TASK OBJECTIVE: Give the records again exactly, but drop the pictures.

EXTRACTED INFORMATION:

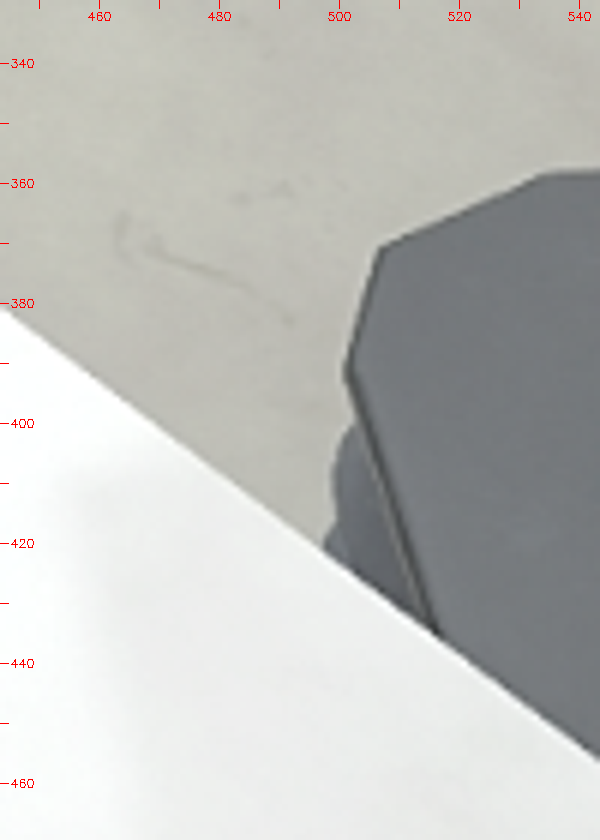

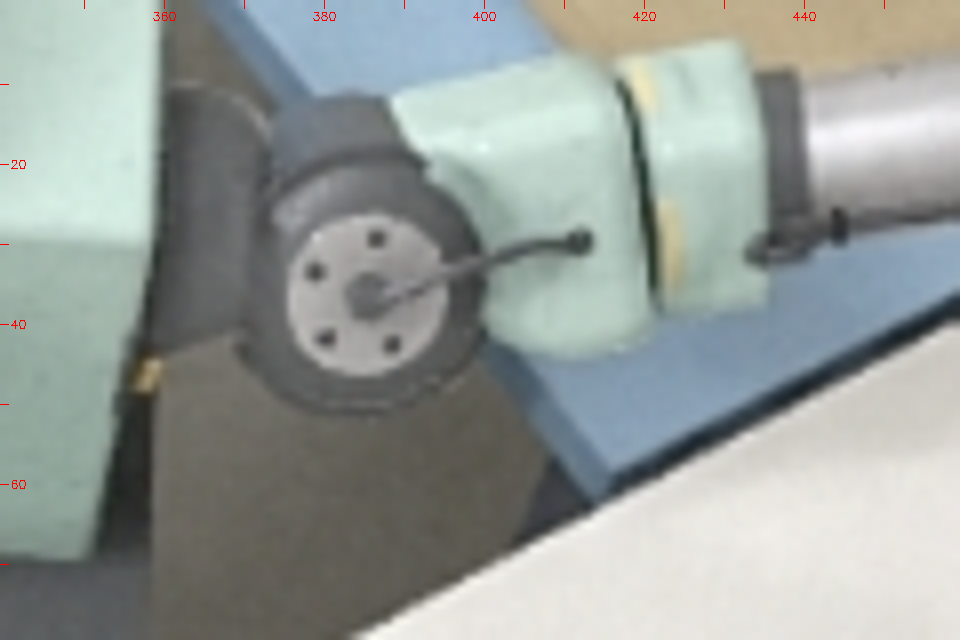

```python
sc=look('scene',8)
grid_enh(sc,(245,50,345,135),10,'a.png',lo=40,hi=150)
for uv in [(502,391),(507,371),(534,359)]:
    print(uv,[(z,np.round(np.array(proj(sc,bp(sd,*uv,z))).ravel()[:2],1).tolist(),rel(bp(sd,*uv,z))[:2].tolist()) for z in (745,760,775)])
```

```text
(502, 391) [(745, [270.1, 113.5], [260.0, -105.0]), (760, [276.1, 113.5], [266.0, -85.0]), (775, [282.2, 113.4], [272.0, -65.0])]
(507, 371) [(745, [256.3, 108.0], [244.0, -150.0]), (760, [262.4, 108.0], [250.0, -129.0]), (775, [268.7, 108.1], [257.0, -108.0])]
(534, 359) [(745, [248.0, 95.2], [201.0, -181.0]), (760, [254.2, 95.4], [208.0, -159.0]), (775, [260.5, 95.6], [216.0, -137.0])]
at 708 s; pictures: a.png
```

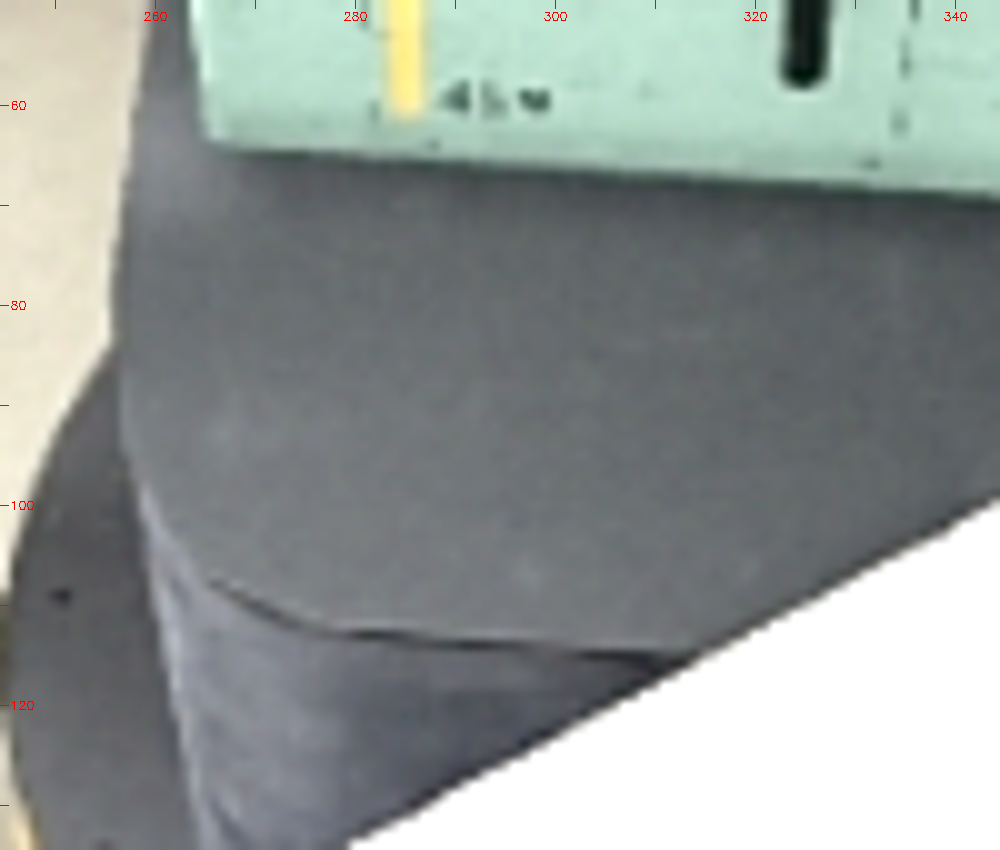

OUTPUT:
```python
sc=look('scene',8)
grid_enh(sc,(245,50,345,135),10,'a.png',lo=40,hi=150)
for uv in [(502,391),(507,371),(534,359)]:
    print(uv,[(z,np.round(np.array(proj(sc,bp(sd,*uv,z))).ravel()[:2],1).tolist(),rel(bp(sd,*uv,z))[:2].tolist()) for z in (745,760,775)])
```

```text
(502, 391) [(745, [270.1, 113.5], [260.0, -105.0]), (760, [276.1, 113.5], [266.0, -85.0]), (775, [282.2, 113.4], [272.0, -65.0])]
(507, 371) [(745, [256.3, 108.0], [244.0, -150.0]), (760, [262.4, 108.0], [250.0, -129.0]), (775, [268.7, 108.1], [257.0, -108.0])]
(534, 359) [(745, [248.0, 95.2], [201.0, -181.0]), (760, [254.2, 95.4], [208.0, -159.0]), (775, [260.5, 95.6], [216.0, -137.0])]
at 708 s; pictures: a.png
```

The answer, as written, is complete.